Historical and recent biological markers of exposure to fluoride.

Recent and historical biomarkers assess chronic or subchronic exposure to fluoride. The most studied recent biomarkers are nails and hair. Both can be non-invasively obtained, although collection of nails is more accepted by the subjects. External contamination may be a problem for both biomarkers and still needs to be better evaluated. Nails have been more extensively studied.
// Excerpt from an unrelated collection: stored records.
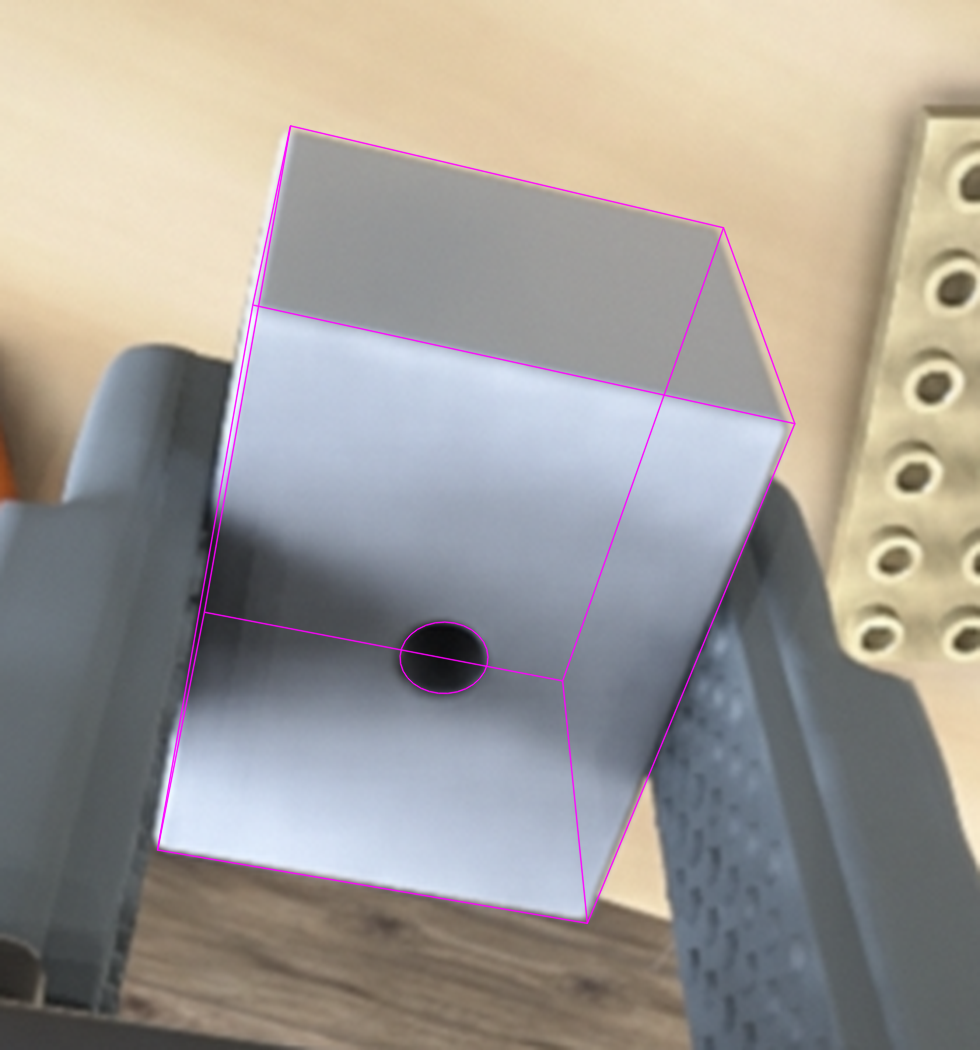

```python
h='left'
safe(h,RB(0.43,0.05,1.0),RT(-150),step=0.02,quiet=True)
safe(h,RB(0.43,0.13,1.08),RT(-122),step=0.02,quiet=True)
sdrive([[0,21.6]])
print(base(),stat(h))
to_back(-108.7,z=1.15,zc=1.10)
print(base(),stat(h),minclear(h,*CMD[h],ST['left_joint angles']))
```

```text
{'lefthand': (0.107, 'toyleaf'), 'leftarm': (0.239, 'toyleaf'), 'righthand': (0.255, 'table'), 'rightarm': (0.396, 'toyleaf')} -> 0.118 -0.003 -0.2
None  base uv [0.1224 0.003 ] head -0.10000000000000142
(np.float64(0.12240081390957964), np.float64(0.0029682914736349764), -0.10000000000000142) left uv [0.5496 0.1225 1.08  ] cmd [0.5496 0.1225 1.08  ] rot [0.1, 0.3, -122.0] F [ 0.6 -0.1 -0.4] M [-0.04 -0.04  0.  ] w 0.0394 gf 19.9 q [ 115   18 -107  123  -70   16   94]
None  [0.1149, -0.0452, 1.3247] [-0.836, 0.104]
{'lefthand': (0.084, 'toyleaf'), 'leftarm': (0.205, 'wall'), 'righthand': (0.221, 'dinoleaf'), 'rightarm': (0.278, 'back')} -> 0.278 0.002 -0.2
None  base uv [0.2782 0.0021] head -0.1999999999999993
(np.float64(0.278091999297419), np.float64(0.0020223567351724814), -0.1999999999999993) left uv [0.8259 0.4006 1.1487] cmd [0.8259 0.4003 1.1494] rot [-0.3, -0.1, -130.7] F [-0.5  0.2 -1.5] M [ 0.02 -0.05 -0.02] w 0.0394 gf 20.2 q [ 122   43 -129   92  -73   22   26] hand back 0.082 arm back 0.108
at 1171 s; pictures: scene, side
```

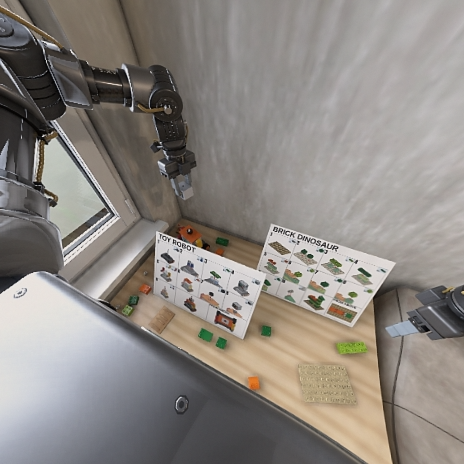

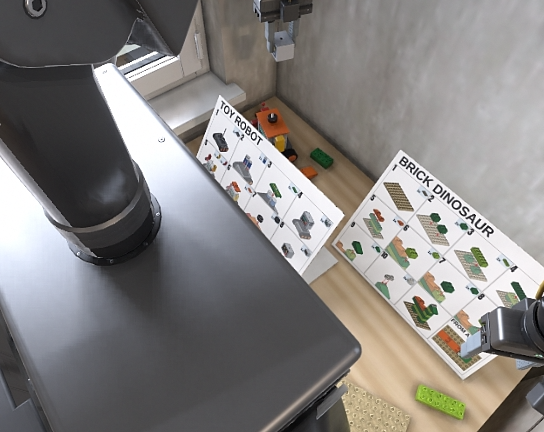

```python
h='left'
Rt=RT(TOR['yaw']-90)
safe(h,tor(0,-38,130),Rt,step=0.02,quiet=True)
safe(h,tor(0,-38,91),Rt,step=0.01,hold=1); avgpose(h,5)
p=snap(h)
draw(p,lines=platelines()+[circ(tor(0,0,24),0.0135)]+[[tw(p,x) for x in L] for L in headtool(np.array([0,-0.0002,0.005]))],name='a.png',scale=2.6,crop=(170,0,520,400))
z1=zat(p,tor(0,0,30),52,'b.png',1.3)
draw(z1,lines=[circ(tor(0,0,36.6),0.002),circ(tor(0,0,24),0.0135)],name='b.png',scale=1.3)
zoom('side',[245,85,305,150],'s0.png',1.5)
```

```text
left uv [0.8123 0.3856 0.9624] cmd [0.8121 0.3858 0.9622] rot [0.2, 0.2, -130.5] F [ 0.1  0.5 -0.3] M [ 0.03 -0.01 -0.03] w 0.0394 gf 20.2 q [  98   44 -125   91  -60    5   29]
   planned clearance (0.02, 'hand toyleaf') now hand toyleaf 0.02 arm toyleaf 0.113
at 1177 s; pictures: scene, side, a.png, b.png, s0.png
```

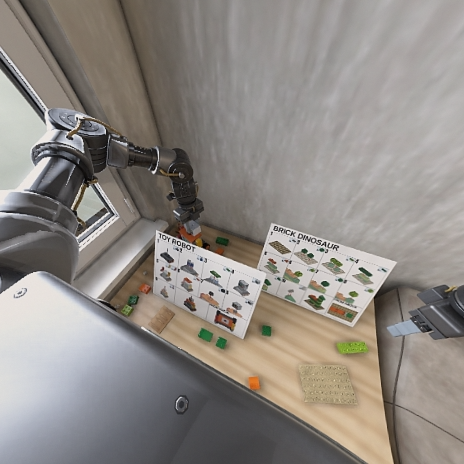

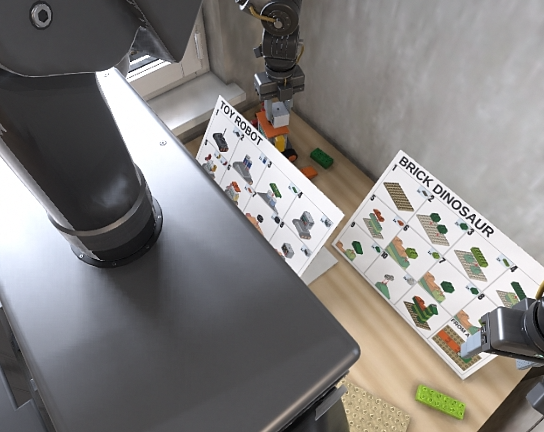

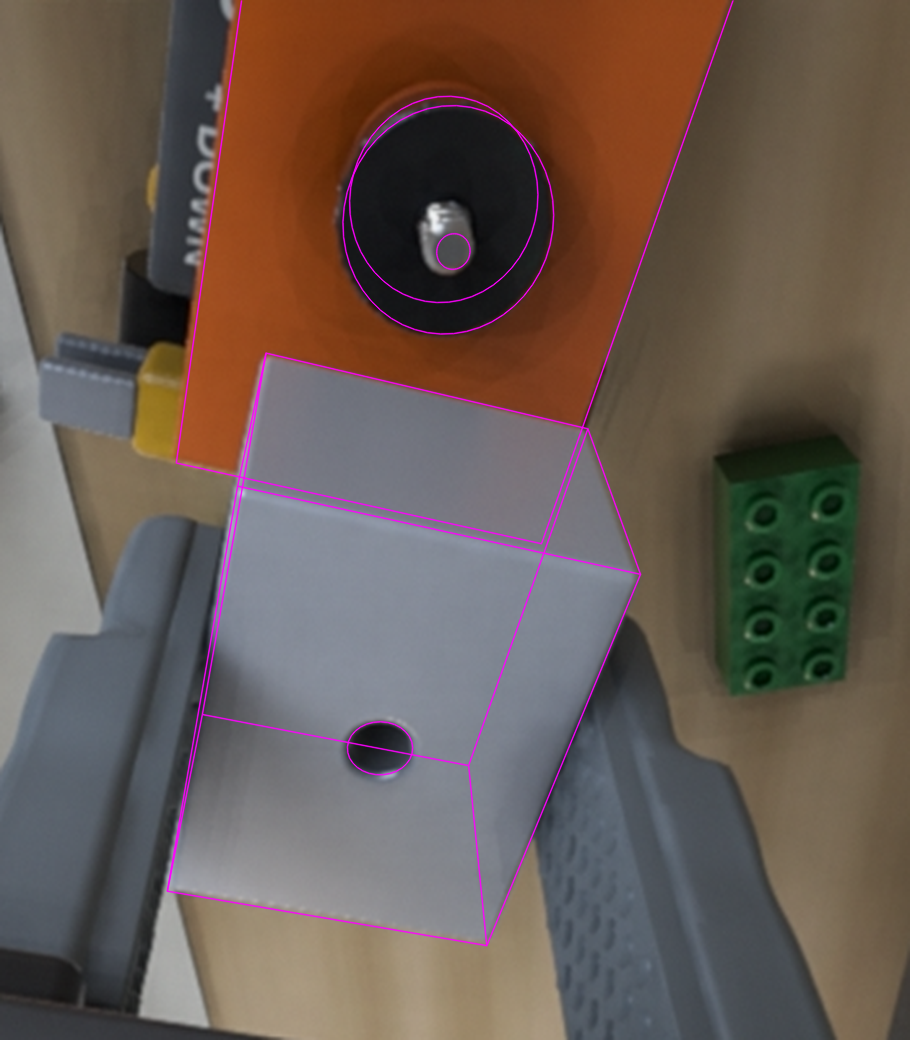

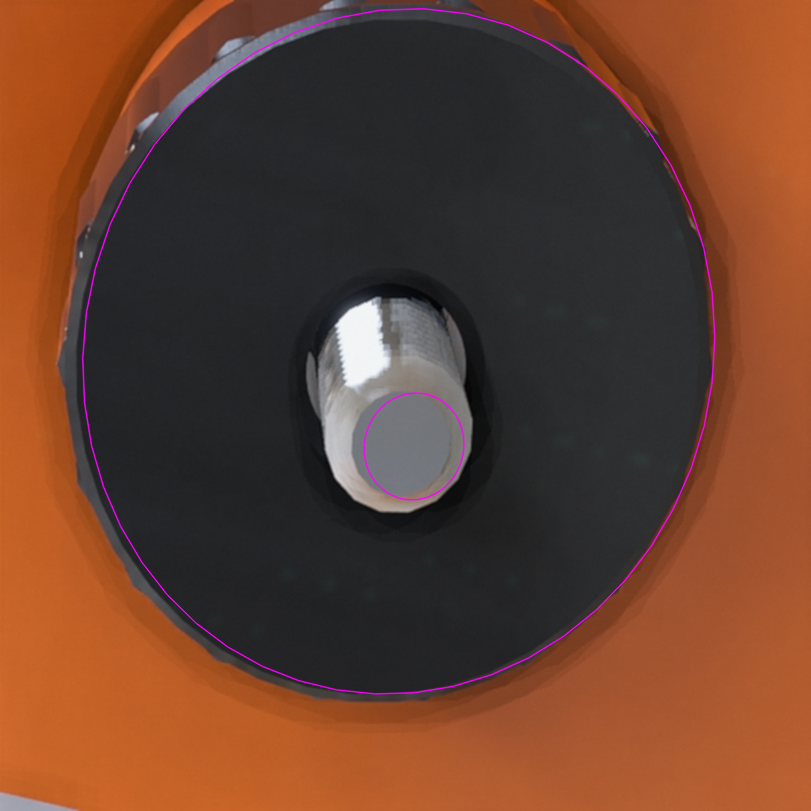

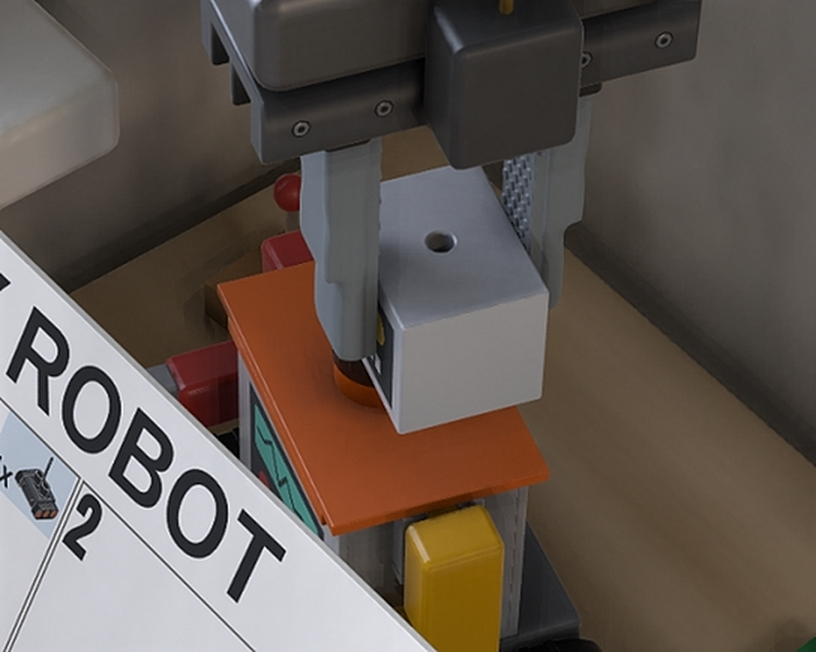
Although the available knowledge does not allow their use as predictors of dental fluorosis by individual subjects, since reference values of fluoride have not yet been established, they have a strong potential for use in epidemiological surveys. Toenails should be preferred instead of fingernails, and variables that are known to affect nail fluoride concentrations - such as age, gender and geographical area - should be considered. The main historical biomarkers that could indicate total fluoride body burden are bone and dentin. Of these, bone is more studied, but its fluoride concentrations vary according to the type of bone and subjects' age and gender. They are also influenced by genetic background, renal function and remodeling rate, variables that complicate the establishment of a normal range of fluoride levels in bone that could indicate 'desirable' exposure to fluoride. The main issue when attempting to use bone as biomarker of fluoride exposure is the difficulty and invasiveness of sample collection. In this aspect, collection of dentin, especially from 3rd molars that are commonly extracted, is advantageous. However, mean values also span a wide range and reference concentrations have not been published yet.